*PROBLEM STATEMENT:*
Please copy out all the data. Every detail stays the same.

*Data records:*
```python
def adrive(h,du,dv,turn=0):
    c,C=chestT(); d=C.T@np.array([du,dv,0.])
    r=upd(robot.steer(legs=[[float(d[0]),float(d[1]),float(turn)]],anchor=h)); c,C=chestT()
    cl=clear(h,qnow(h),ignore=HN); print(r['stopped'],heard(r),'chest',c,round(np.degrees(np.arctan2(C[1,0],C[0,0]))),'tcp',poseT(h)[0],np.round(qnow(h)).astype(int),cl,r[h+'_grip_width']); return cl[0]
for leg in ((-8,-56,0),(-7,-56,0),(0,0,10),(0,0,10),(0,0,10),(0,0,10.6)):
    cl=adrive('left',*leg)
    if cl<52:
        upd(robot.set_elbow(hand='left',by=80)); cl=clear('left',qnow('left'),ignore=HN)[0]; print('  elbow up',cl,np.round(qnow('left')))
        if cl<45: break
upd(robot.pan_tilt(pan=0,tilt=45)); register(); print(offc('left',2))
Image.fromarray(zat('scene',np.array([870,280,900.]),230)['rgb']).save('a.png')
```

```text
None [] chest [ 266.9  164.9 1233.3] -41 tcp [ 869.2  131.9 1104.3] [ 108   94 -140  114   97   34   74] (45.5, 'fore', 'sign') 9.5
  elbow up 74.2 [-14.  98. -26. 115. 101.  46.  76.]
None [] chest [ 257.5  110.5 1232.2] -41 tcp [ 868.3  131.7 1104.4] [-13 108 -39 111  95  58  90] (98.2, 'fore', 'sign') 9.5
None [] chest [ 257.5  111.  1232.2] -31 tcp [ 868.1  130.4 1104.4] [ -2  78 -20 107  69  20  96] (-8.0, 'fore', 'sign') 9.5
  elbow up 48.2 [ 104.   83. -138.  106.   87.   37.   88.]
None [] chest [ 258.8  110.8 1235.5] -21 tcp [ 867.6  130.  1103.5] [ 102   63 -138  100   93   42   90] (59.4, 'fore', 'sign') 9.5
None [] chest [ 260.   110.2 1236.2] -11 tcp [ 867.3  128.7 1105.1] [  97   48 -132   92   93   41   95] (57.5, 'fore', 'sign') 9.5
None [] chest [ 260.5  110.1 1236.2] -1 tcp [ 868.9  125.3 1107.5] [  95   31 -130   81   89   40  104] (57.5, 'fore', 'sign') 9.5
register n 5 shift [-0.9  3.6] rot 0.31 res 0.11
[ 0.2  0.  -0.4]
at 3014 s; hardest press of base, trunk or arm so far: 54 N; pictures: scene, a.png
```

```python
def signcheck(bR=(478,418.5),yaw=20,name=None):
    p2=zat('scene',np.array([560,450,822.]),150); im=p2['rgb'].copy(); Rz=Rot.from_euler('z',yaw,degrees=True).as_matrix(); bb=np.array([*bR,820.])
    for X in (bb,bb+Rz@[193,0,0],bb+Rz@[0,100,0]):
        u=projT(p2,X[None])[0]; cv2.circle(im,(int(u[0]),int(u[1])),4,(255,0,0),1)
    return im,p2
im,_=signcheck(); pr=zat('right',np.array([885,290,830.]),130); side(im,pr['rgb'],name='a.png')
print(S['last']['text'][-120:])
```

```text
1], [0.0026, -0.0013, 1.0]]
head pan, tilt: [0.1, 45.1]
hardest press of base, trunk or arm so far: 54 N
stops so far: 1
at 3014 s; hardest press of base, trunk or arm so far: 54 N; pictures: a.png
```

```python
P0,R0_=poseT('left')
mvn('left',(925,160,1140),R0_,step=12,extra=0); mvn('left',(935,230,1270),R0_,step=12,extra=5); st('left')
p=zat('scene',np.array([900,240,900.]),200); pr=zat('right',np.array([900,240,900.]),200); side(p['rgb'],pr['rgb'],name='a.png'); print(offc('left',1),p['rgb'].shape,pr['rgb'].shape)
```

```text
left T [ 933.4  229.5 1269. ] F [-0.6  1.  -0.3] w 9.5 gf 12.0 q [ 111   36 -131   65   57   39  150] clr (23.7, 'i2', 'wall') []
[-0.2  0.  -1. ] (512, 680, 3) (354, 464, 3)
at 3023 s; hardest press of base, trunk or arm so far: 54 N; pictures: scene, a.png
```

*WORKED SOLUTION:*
```python
def adrive(h,du,dv,turn=0):
    c,C=chestT(); d=C.T@np.array([du,dv,0.])
    r=upd(robot.steer(legs=[[float(d[0]),float(d[1]),float(turn)]],anchor=h)); c,C=chestT()
    cl=clear(h,qnow(h),ignore=HN); print(r['stopped'],heard(r),'chest',c,round(np.degrees(np.arctan2(C[1,0],C[0,0]))),'tcp',poseT(h)[0],np.round(qnow(h)).astype(int),cl,r[h+'_grip_width']); return cl[0]
for leg in ((-8,-56,0),(-7,-56,0),(0,0,10),(0,0,10),(0,0,10),(0,0,10.6)):
    cl=adrive('left',*leg)
    if cl<52:
        upd(robot.set_elbow(hand='left',by=80)); cl=clear('left',qnow('left'),ignore=HN)[0]; print('  elbow up',cl,np.round(qnow('left')))
        if cl<45: break
upd(robot.pan_tilt(pan=0,tilt=45)); register(); print(offc('left',2))
Image.fromarray(zat('scene',np.array([870,280,900.]),230)['rgb']).save('a.png')
```

```text
None [] chest [ 266.9  164.9 1233.3] -41 tcp [ 869.2  131.9 1104.3] [ 108   94 -140  114   97   34   74] (45.5, 'fore', 'sign') 9.5
  elbow up 74.2 [-14.  98. -26. 115. 101.  46.  76.]
None [] chest [ 257.5  110.5 1232.2] -41 tcp [ 868.3  131.7 1104.4] [-13 108 -39 111  95  58  90] (98.2, 'fore', 'sign') 9.5
None [] chest [ 257.5  111.  1232.2] -31 tcp [ 868.1  130.4 1104.4] [ -2  78 -20 107  69  20  96] (-8.0, 'fore', 'sign') 9.5
  elbow up 48.2 [ 104.   83. -138.  106.   87.   37.   88.]
None [] chest [ 258.8  110.8 1235.5] -21 tcp [ 867.6  130.  1103.5] [ 102   63 -138  100   93   42   90] (59.4, 'fore', 'sign') 9.5
None [] chest [ 260.   110.2 1236.2] -11 tcp [ 867.3  128.7 1105.1] [  97   48 -132   92   93   41   95] (57.5, 'fore', 'sign') 9.5
None [] chest [ 260.5  110.1 1236.2] -1 tcp [ 868.9  125.3 1107.5] [  95   31 -130   81   89   40  104] (57.5, 'fore', 'sign') 9.5
register n 5 shift [-0.9  3.6] rot 0.31 res 0.11
[ 0.2  0.  -0.4]
at 3014 s; hardest press of base, trunk or arm so far: 54 N; pictures: scene, a.png
```

```python
def signcheck(bR=(478,418.5),yaw=20,name=None):
    p2=zat('scene',np.array([560,450,822.]),150); im=p2['rgb'].copy(); Rz=Rot.from_euler('z',yaw,degrees=True).as_matrix(); bb=np.array([*bR,820.])
    for X in (bb,bb+Rz@[193,0,0],bb+Rz@[0,100,0]):
        u=projT(p2,X[None])[0]; cv2.circle(im,(int(u[0]),int(u[1])),4,(255,0,0),1)
    return im,p2
im,_=signcheck(); pr=zat('right',np.array([885,290,830.]),130); side(im,pr['rgb'],name='a.png')
print(S['last']['text'][-120:])
```

```text
1], [0.0026, -0.0013, 1.0]]
head pan, tilt: [0.1, 45.1]
hardest press of base, trunk or arm so far: 54 N
stops so far: 1
at 3014 s; hardest press of base, trunk or arm so far: 54 N; pictures: a.png
```

```python
P0,R0_=poseT('left')
mvn('left',(925,160,1140),R0_,step=12,extra=0); mvn('left',(935,230,1270),R0_,step=12,extra=5); st('left')
p=zat('scene',np.array([900,240,900.]),200); pr=zat('right',np.array([900,240,900.]),200); side(p['rgb'],pr['rgb'],name='a.png'); print(offc('left',1),p['rgb'].shape,pr['rgb'].shape)
```

```text
left T [ 933.4  229.5 1269. ] F [-0.6  1.  -0.3] w 9.5 gf 12.0 q [ 111   36 -131   65   57   39  150] clr (23.7, 'i2', 'wall') []
[-0.2  0.  -1. ] (512, 680, 3) (354, 464, 3)
at 3023 s; hardest press of base, trunk or arm so far: 54 N; pictures: scene, a.png
```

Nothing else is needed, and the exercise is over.